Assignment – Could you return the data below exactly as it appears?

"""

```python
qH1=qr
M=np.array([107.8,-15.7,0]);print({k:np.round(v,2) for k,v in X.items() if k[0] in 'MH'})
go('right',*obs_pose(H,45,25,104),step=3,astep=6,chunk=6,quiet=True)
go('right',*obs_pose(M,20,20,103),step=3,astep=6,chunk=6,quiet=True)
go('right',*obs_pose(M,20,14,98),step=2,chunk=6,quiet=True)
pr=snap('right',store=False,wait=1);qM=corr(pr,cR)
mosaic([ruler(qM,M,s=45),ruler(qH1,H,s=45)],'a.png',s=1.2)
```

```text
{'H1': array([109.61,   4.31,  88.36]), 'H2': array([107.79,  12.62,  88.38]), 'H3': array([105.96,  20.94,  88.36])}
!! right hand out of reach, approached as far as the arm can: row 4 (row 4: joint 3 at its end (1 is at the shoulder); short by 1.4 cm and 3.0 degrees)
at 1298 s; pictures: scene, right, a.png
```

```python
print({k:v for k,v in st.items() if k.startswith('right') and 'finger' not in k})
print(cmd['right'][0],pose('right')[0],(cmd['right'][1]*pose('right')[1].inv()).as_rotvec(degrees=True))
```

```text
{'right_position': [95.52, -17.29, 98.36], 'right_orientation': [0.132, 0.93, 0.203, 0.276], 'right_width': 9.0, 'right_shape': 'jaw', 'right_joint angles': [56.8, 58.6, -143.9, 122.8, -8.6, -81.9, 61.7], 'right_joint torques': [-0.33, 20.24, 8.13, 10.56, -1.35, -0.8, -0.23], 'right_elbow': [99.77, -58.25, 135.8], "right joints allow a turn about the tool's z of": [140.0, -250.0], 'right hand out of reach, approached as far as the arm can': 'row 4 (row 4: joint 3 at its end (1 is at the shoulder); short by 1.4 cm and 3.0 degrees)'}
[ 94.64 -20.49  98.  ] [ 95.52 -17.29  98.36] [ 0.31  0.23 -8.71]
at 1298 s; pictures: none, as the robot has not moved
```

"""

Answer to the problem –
```python
qH1=qr
M=np.array([107.8,-15.7,0]);print({k:np.round(v,2) for k,v in X.items() if k[0] in 'MH'})
go('right',*obs_pose(H,45,25,104),step=3,astep=6,chunk=6,quiet=True)
go('right',*obs_pose(M,20,20,103),step=3,astep=6,chunk=6,quiet=True)
go('right',*obs_pose(M,20,14,98),step=2,chunk=6,quiet=True)
pr=snap('right',store=False,wait=1);qM=corr(pr,cR)
mosaic([ruler(qM,M,s=45),ruler(qH1,H,s=45)],'a.png',s=1.2)
```

```text
{'H1': array([109.61,   4.31,  88.36]), 'H2': array([107.79,  12.62,  88.38]), 'H3': array([105.96,  20.94,  88.36])}
!! right hand out of reach, approached as far as the arm can: row 4 (row 4: joint 3 at its end (1 is at the shoulder); short by 1.4 cm and 3.0 degrees)
at 1298 s; pictures: scene, right, a.png
```

```python
print({k:v for k,v in st.items() if k.startswith('right') and 'finger' not in k})
print(cmd['right'][0],pose('right')[0],(cmd['right'][1]*pose('right')[1].inv()).as_rotvec(degrees=True))
```

```text
{'right_position': [95.52, -17.29, 98.36], 'right_orientation': [0.132, 0.93, 0.203, 0.276], 'right_width': 9.0, 'right_shape': 'jaw', 'right_joint angles': [56.8, 58.6, -143.9, 122.8, -8.6, -81.9, 61.7], 'right_joint torques': [-0.33, 20.24, 8.13, 10.56, -1.35, -0.8, -0.23], 'right_elbow': [99.77, -58.25, 135.8], "right joints allow a turn about the tool's z of": [140.0, -250.0], 'right hand out of reach, approached as far as the arm can': 'row 4 (row 4: joint 3 at its end (1 is at the shoulder); short by 1.4 cm and 3.0 degrees)'}
[ 94.64 -20.49  98.  ] [ 95.52 -17.29  98.36] [ 0.31  0.23 -8.71]
at 1298 s; pictures: none, as the robot has not moved
```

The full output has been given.